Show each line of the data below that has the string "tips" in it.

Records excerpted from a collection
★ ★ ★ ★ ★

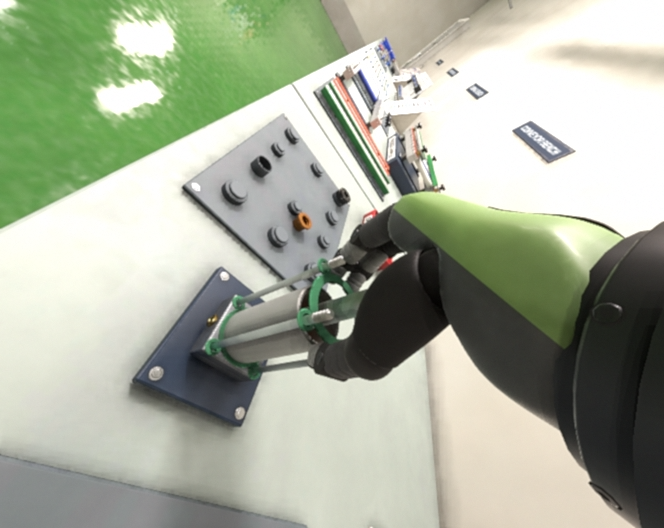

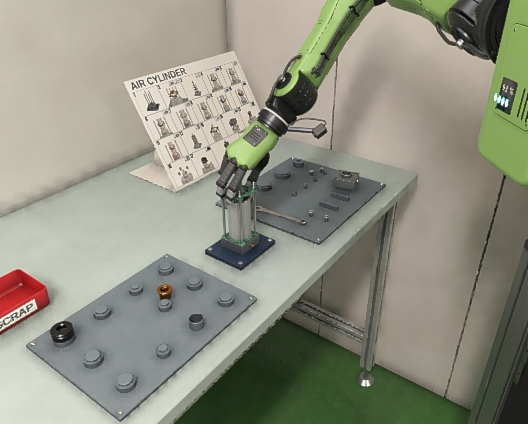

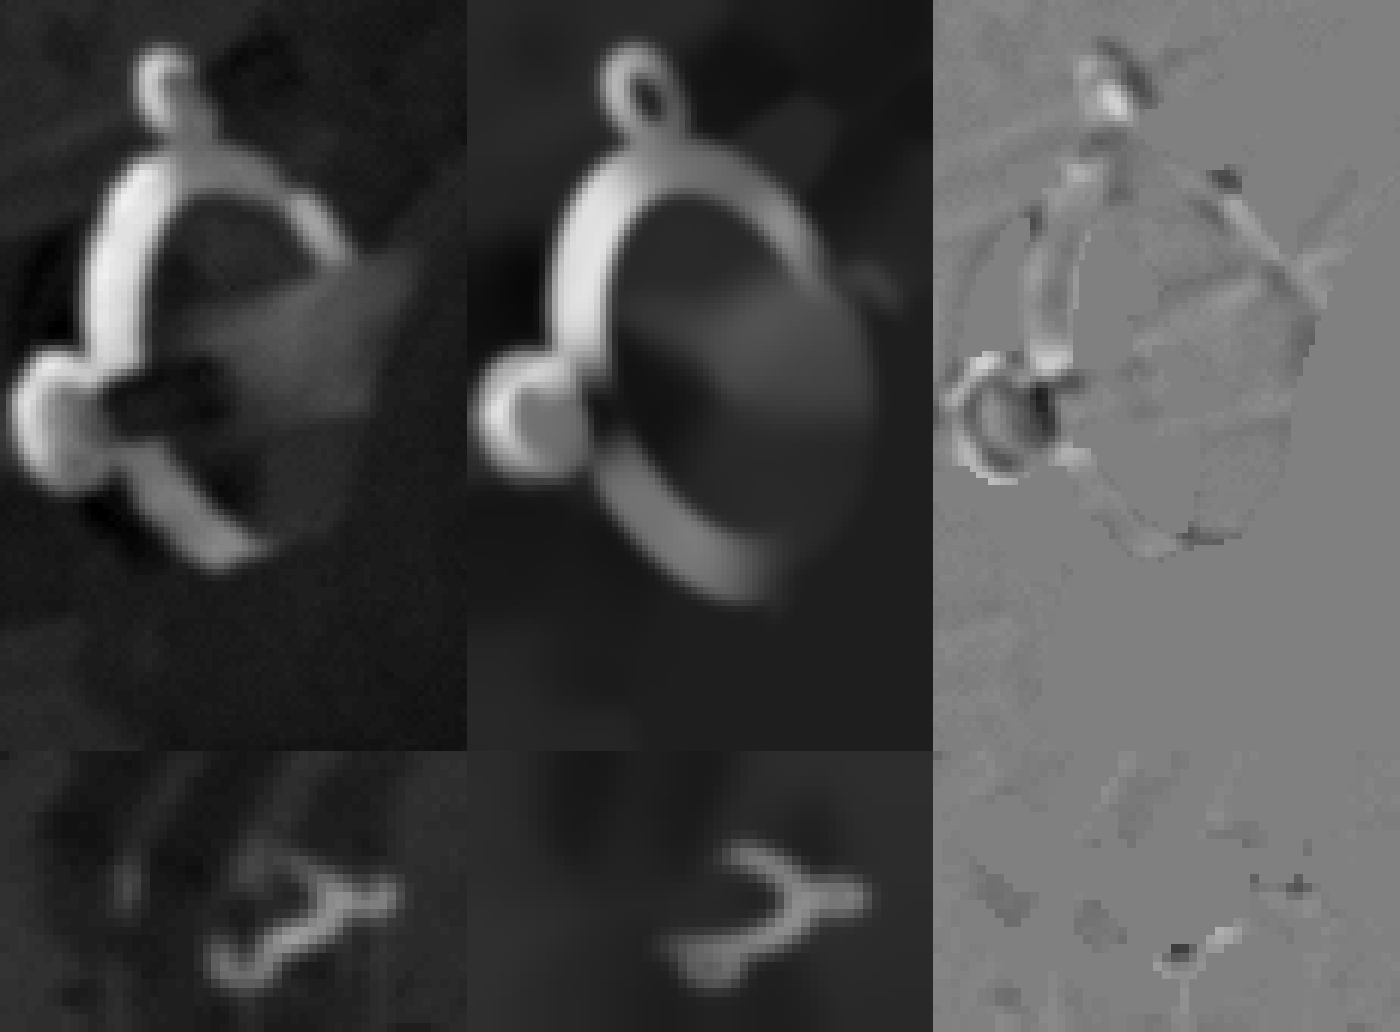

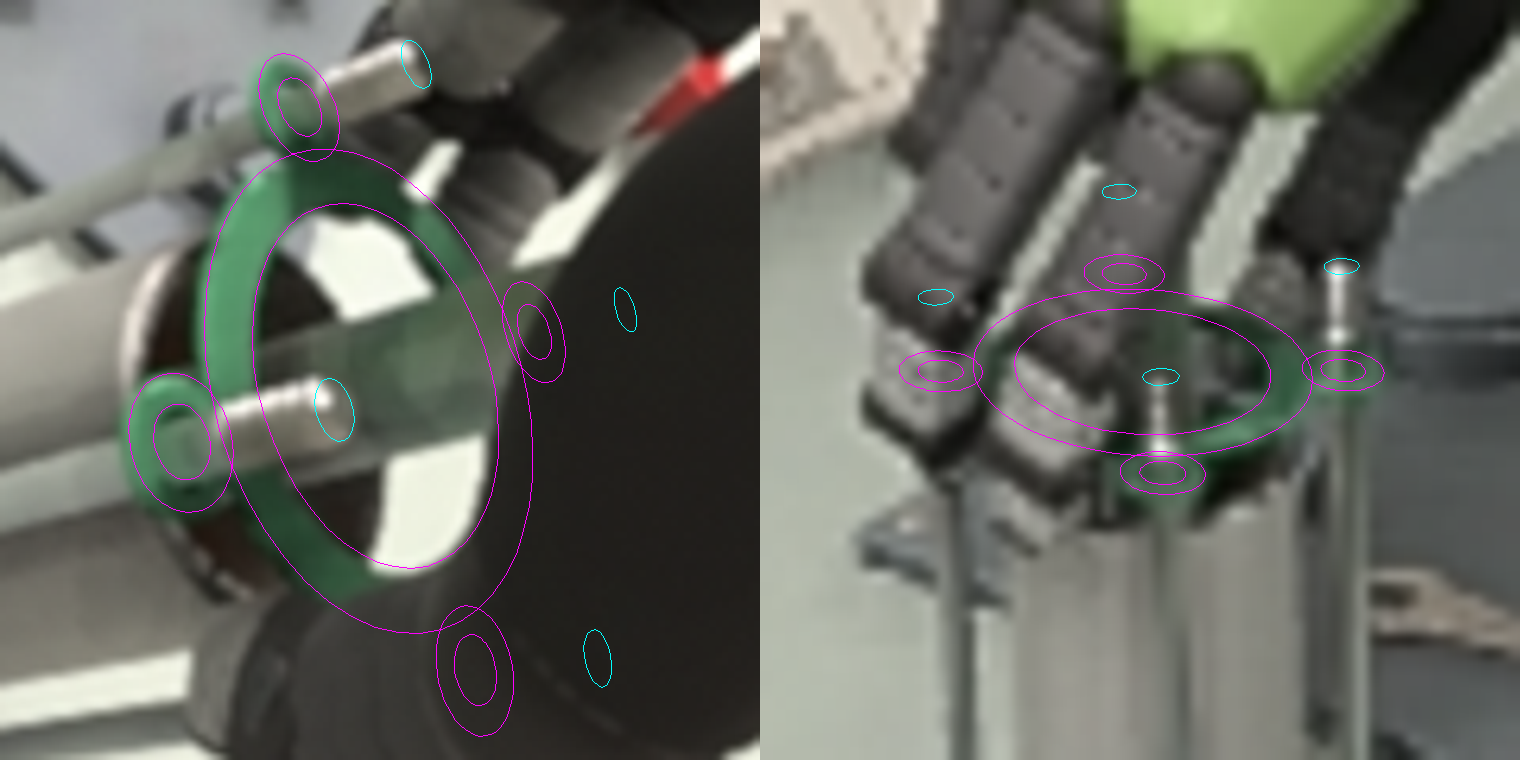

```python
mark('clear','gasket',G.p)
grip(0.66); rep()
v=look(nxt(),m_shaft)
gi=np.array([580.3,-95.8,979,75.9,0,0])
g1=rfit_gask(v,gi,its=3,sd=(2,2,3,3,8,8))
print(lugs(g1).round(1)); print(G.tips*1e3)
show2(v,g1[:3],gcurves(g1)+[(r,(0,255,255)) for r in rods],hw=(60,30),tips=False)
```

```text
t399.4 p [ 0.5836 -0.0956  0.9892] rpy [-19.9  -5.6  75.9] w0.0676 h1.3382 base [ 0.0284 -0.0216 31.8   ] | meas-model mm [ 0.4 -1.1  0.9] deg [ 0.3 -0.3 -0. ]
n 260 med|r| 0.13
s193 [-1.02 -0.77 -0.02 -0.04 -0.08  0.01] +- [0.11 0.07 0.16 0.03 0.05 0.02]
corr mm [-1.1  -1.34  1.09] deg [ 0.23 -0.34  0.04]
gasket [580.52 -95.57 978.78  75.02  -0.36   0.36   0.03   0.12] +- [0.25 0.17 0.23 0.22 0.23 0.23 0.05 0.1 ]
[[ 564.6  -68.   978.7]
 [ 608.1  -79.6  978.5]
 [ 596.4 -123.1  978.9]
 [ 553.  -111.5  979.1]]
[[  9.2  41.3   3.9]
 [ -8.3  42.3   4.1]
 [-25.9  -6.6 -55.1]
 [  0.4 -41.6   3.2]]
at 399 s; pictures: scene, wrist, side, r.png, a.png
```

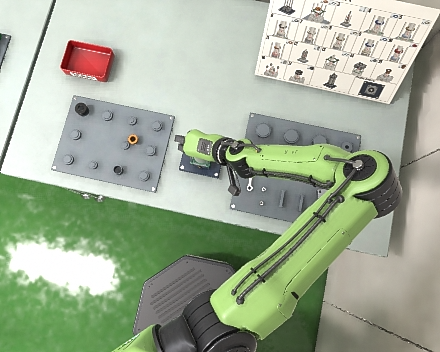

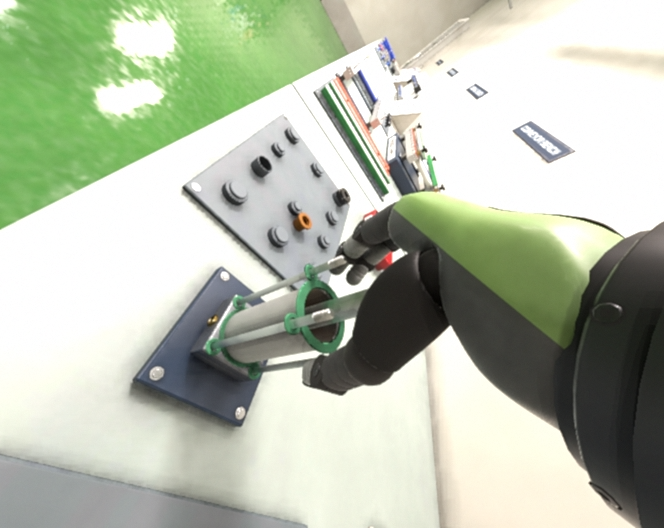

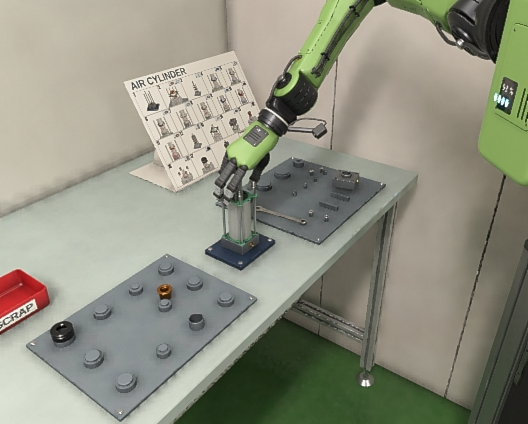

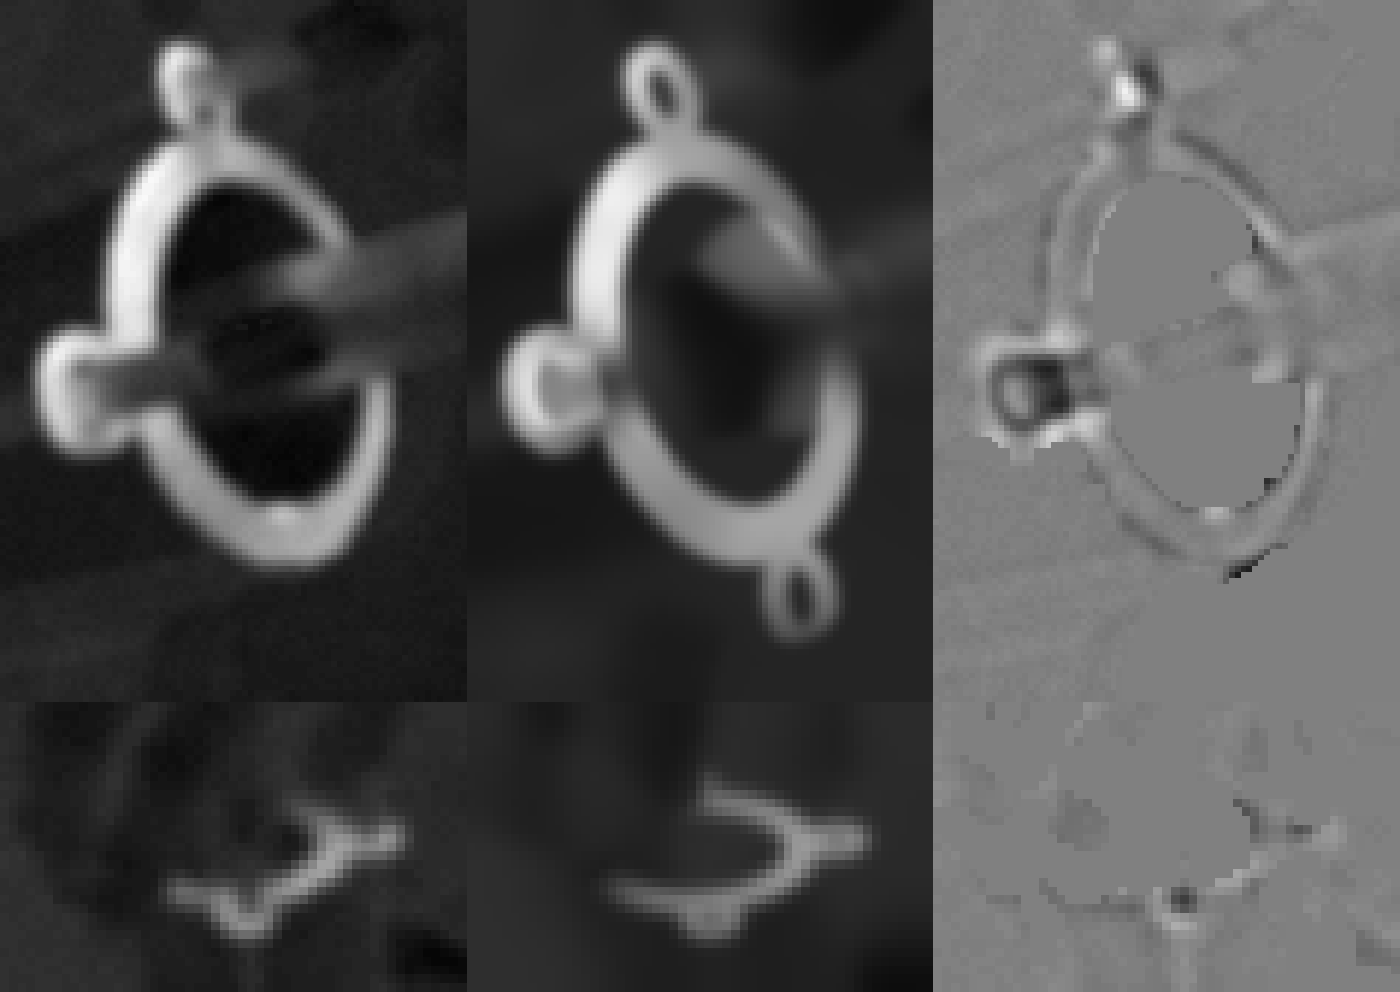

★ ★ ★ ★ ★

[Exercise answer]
print(lugs(g1).round(1)); print(G.tips*1e3)
show2(v,g1[:3],gcurves(g1)+[(r,(0,255,255)) for r in rods],hw=(60,30),tips=False)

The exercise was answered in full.